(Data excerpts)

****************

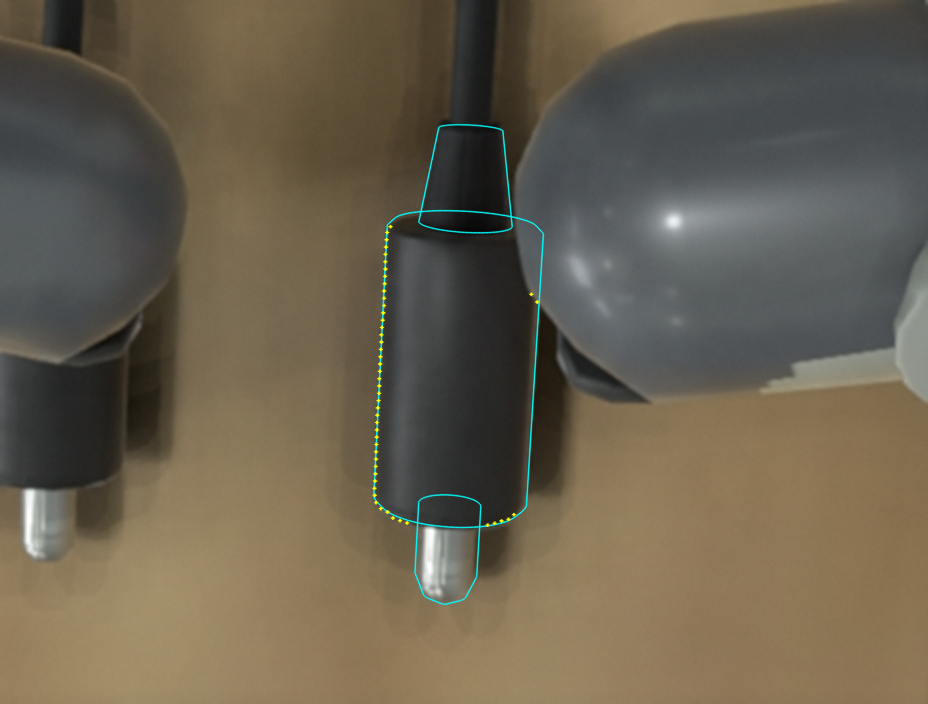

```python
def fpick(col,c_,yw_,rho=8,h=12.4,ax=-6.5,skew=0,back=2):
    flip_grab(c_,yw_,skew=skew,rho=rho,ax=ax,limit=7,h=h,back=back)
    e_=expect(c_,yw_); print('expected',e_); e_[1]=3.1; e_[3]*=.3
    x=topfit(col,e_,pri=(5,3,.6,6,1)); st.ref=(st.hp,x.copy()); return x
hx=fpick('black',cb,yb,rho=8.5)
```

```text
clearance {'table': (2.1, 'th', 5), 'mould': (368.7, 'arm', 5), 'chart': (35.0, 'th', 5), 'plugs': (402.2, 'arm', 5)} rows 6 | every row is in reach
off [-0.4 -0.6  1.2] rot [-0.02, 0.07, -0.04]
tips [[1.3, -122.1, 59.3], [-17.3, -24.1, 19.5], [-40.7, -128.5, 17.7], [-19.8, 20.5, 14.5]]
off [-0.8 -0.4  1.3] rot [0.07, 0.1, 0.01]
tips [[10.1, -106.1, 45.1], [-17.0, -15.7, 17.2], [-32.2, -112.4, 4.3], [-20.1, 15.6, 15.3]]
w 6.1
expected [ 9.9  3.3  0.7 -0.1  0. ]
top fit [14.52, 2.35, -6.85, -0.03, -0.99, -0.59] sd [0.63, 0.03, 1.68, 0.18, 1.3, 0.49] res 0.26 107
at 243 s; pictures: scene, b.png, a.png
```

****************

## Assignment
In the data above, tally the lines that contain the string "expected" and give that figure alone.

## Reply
2